Understanding the U.S. debt and liquidity crunch
A layman’s guide to CrossBorder Capital’s latest financial outlook.
The core problem: A tsunami of government debt
Macroeconomic research house CrossBorder Capital’s Michael Howell recently summarised the dilemma confronting the U.S. Federal Reserve under newly appointed Chair Kevin Warsh.
For most, the use of proprietary indicators and the esoteric interpretations is likely to be skimmed over, but sometimes a bit of additional attention pays dividends. Right now might be one of those junctures.
The U.S. government funds its budget shortfalls by issuing bonds – essentially IOUs to investors. To keep this system running smoothly, two things are required: balance-sheet capacity (the financial ability of large institutions to buy and hold these bonds) and market liquidity (the amount of readily available cash circulating to trade them).
Right now, both are shrinking just as the government’s borrowing needs are exploding.
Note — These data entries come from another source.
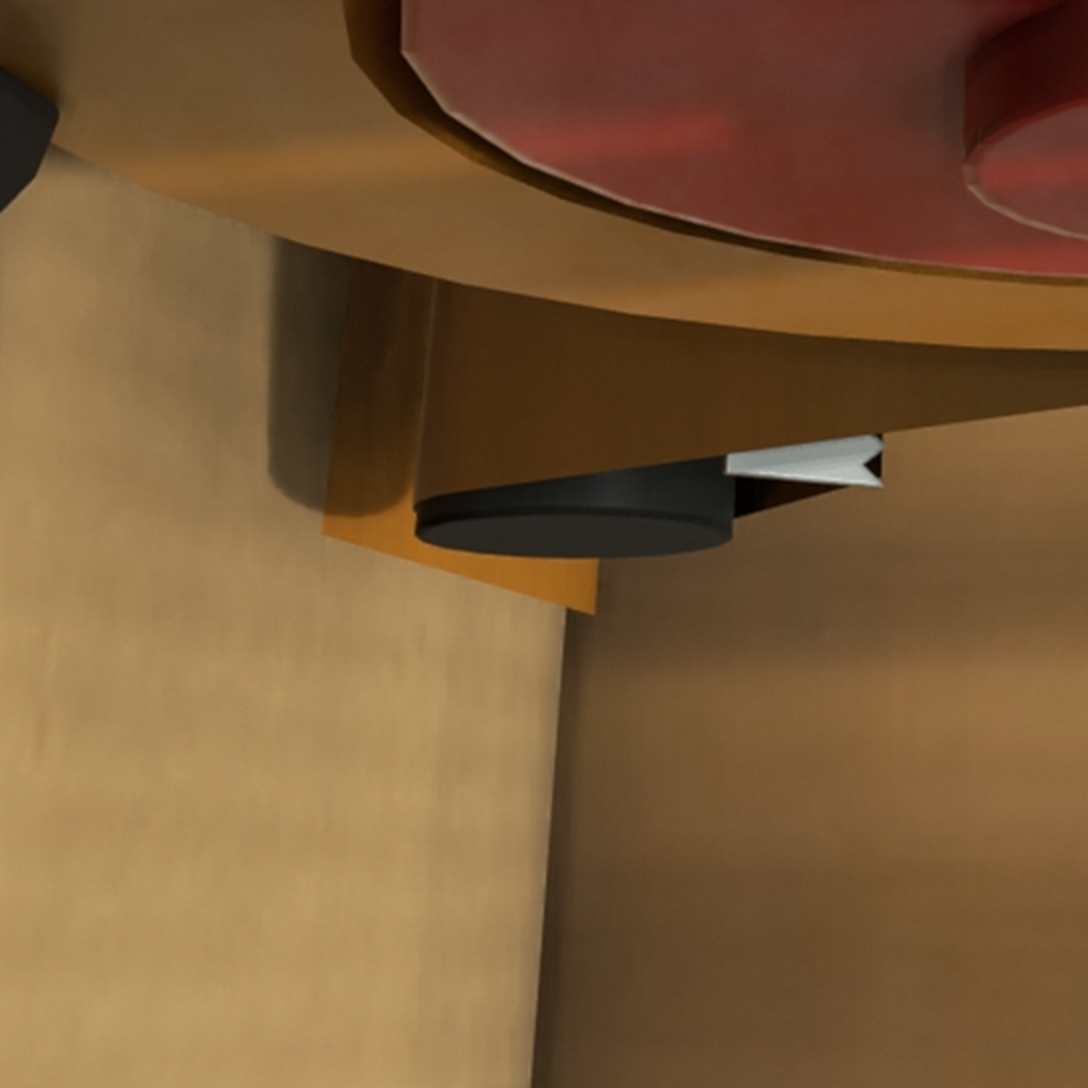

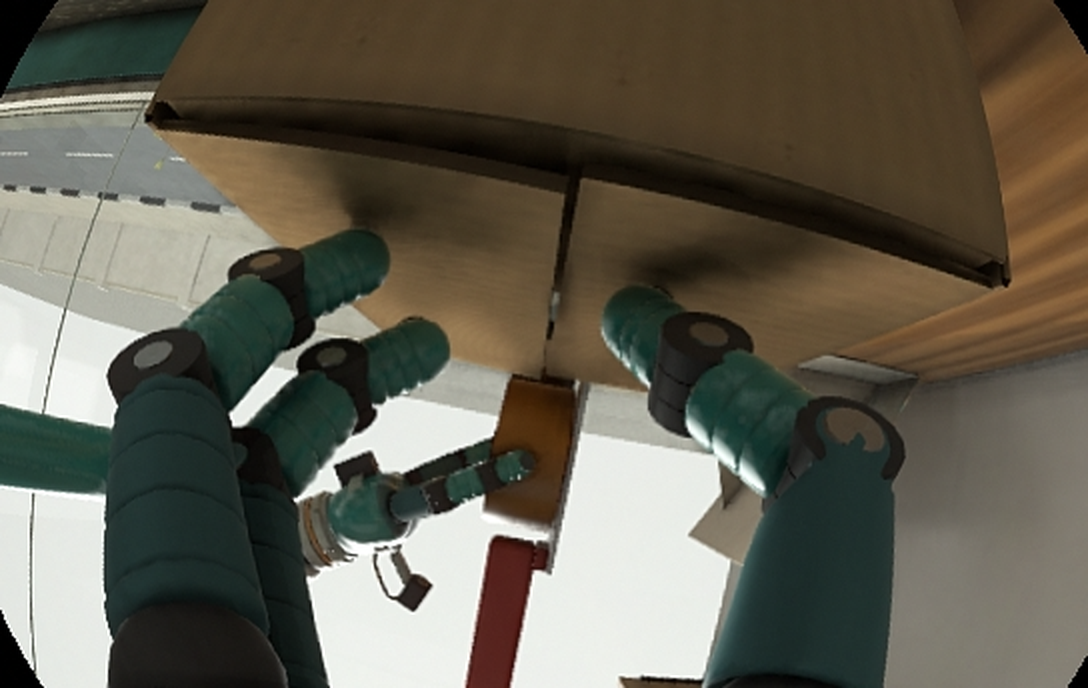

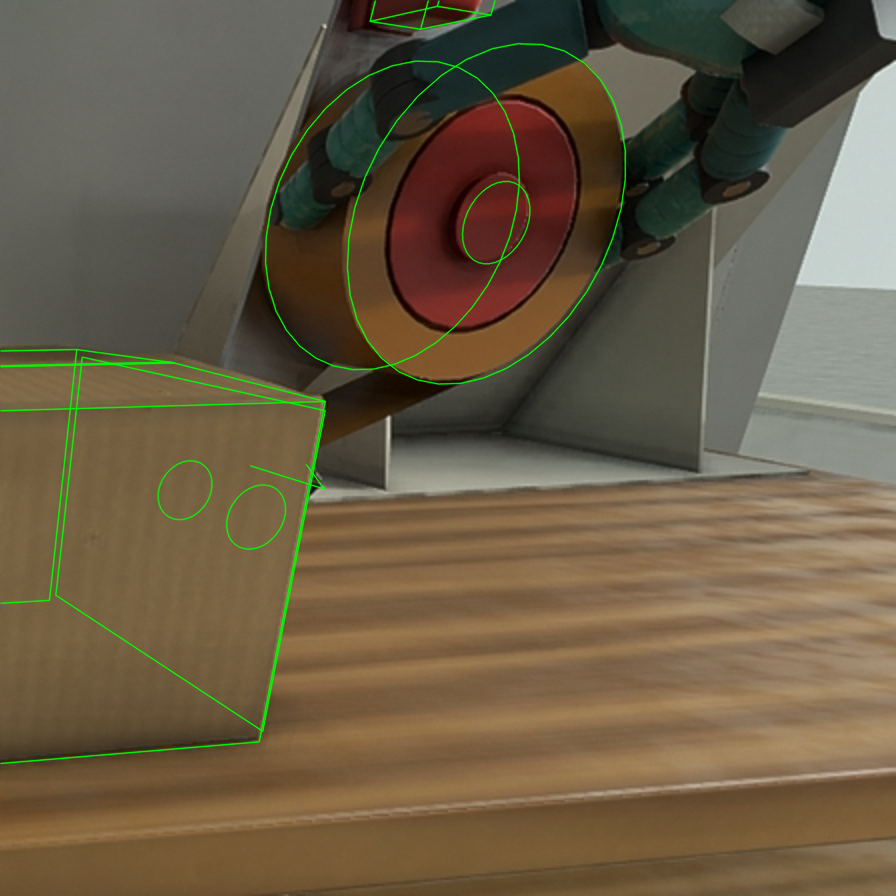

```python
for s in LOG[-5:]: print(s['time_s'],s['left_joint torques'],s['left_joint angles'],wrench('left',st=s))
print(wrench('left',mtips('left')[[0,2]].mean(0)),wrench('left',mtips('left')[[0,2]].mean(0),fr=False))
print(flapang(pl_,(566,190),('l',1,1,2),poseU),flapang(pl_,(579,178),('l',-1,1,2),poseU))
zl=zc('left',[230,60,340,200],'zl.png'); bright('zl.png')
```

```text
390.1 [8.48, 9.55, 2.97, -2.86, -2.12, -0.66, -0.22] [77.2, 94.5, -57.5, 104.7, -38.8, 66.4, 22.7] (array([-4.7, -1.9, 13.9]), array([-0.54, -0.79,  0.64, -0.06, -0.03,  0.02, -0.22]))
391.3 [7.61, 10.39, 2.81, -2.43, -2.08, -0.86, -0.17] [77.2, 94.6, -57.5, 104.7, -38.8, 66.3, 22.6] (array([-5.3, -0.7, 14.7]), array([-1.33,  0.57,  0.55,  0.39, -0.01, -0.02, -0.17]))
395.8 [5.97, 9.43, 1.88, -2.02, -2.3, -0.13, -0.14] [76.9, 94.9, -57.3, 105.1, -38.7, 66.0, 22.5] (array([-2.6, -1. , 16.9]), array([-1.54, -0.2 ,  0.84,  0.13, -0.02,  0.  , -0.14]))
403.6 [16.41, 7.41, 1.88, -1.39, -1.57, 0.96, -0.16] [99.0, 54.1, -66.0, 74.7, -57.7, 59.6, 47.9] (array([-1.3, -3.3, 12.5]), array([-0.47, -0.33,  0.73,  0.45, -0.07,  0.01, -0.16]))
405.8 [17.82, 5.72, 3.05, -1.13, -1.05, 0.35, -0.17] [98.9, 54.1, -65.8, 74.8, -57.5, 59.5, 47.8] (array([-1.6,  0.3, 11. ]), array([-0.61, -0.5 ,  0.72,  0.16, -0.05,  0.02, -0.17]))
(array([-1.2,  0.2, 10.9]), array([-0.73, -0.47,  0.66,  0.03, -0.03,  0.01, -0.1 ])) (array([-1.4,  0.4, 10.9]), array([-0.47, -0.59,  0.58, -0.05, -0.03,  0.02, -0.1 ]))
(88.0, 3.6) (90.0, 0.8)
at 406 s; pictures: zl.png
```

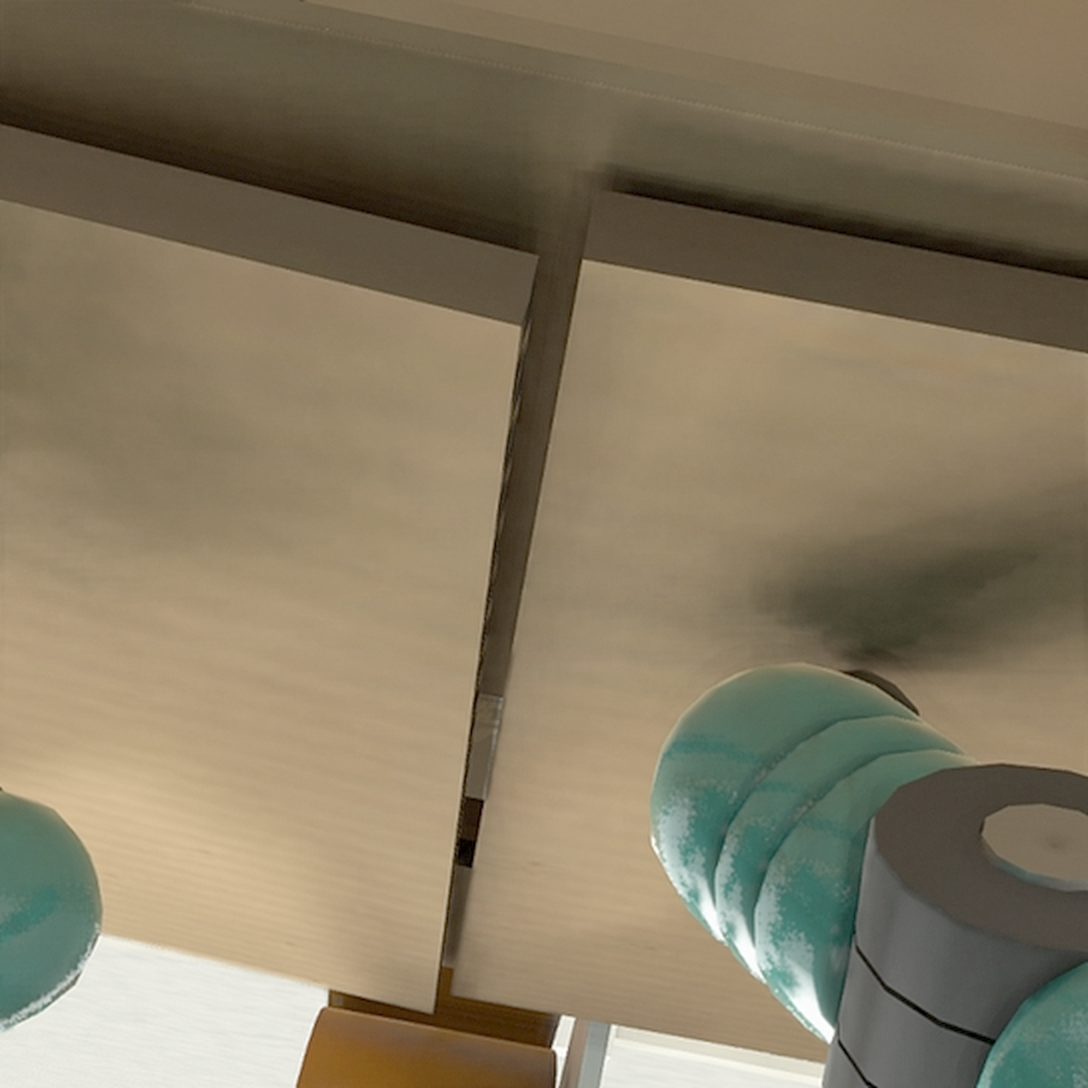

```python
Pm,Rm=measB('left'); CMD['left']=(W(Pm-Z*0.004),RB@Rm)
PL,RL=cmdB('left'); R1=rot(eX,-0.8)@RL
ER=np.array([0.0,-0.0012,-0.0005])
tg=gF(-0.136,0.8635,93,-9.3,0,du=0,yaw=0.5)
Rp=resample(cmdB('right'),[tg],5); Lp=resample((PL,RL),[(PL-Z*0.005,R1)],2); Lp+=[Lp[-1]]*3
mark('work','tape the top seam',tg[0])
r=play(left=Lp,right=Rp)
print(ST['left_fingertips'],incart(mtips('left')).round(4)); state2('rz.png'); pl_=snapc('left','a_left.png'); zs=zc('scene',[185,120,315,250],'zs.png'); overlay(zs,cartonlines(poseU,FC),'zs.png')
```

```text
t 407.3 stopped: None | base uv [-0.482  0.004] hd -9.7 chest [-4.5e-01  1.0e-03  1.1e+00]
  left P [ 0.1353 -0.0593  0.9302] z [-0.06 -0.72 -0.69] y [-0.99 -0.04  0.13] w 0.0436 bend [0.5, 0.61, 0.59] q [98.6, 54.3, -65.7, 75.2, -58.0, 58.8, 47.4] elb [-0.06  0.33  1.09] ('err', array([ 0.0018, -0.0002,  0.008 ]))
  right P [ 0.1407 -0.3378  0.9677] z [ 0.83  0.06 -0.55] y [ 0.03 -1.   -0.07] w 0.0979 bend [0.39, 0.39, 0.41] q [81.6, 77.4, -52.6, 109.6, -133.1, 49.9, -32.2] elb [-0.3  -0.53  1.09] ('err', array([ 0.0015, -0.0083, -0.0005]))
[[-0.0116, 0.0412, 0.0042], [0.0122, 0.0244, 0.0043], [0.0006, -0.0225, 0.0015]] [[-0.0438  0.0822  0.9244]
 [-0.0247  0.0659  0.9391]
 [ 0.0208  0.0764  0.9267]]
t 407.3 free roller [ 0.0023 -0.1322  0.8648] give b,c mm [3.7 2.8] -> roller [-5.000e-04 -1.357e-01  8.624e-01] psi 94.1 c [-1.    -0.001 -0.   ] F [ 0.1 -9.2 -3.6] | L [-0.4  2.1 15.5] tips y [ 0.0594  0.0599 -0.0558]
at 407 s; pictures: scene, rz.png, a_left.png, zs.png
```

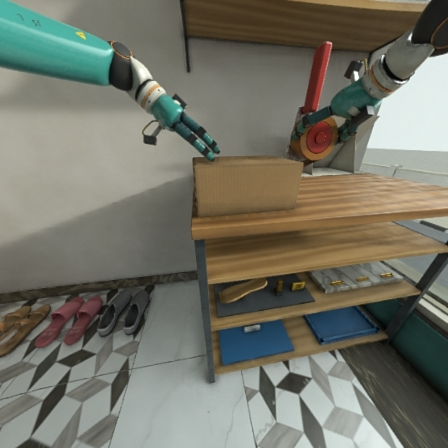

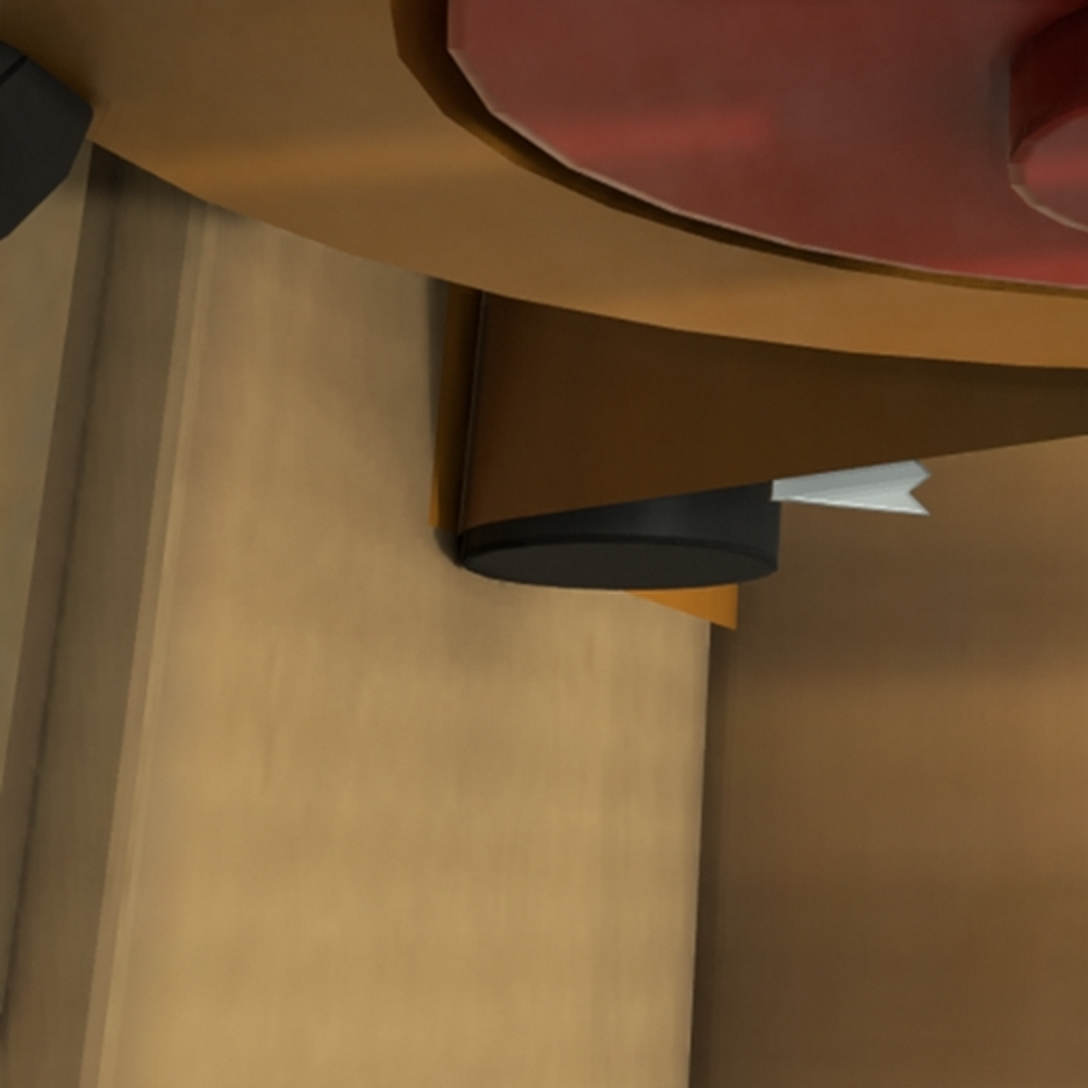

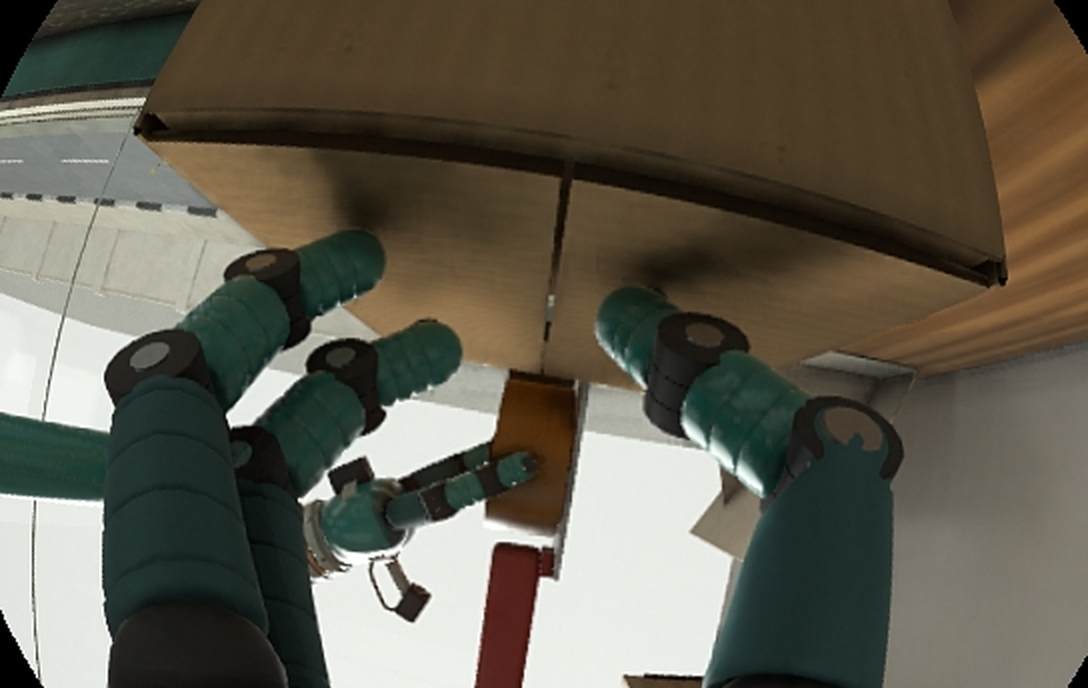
In 2026, the U.S. Treasury is on track to auction off roughly US$25 trillion in gross debt (including issuing new debt and rolling over maturing debt). That amounts to US$500 billion in bonds hitting the market every single week.
The Central Bank’s trap
This creates a dangerous mismatch: there is too much debt trying to find too little cash, leaving central banks, like the U.S. Federal Reserve, in a difficult position:
- If they inject more cash into the system to help buy the debt, they risk triggering high inflation and inflating “asset bubbles” (making stocks and real estate unsustainably expensive).
- If they raise interest rates to combat inflation, it costs the government much more to pay interest on its debt, widening the deficit and threatening a full-blown financial crisis.
Historically, when a market shifts from having abundant cash to being overwhelmed by debt, it triggers a transition from what Howell refers to as an “everything bubble”, which we experienced between 2015 and 2020, to an “everything bust.”
The yield curve is flashing red
Normally, long-term bonds pay higher interest rates (yields) than short-term bonds because investors demand a premium for locking away their money for longer. This extra reward is called the term premium.
Recently, the market has experienced a “bearish flattening” of the yield curve. This means that while all interest rates are rising, short-term rates are rising faster than long-term rates. This occurs despite the fact that the government has pumped over US$600 billion of extra cash into the system since late October 2025 to try to calm things down. In the financial world, a bearish flattening is a classic late-cycle warning sign that a severe cash shortage is brewing.
Why interest rates might rise further
According to Howell, long-term interest rates are fundamentally anchored by Nominal Gross Domestic Product (GDP) growth (how fast the economy is growing, including inflation).
- The U.S. economy is currently expanding at a nominal pace of about 7 per cent.
- However, the benchmark 10-year U.S. Treasury bond is currently paying a yield of only about 4.5 per cent.
This 4.5 per cent rate is artificially low. The U.S. Treasury achieved this by intentionally flooding the market with short-term bills while holding back on issuing long-term bonds, creating an artificial scarcity of long-term debt. However, because the sheer volume of total debt is so massive, this strategy is losing its effectiveness. Howell posits that a 10-year bond yield closer to six per cent is far more realistic based on actual economic growth.
If long bond rates hit six per cent, you can probably say goodbye to the artificial intelligence (AI) bubble in the stock market.
What this means for investors
As U.S. economic growth remains hot, government interventions fade, and cash reserves shrink, Howell expects U.S. Treasury yields to head towards the 5.5 per cent–6.0 per cent range.
While this may not completely break the economy, it has major implications for your portfolio:
- Capped returns: Higher guaranteed returns on government bonds mean investors will demand lower prices for riskier assets, such as stocks. If Howell is right, this places a firm ceiling on stock market gains from here.
- More rate hikes: The bond market is already pricing in two additional 0.25 per cent interest rate hikes by the Federal Reserve over the next 12 months. Some analysts are pointing out the equity market has taken those expectations in its stride. Others suggest the market’s reaction isn’t concluded.
- Watch the warning signs: The gap is widening between the 2-year government bond yield and Secured Overnight Financing Rate (SOFR) (the interest rate banks charge each other for overnight loans backed by Treasuries). Historically, when this gap widens, a severe market cash shortage follows within six months.
New Federal Reserve Chair Kevin Warsh may have to raise interest rates aggressively early on to keep the bond market from spiralling out of control. That would mean investors should brace for higher interest rates and more volatile markets.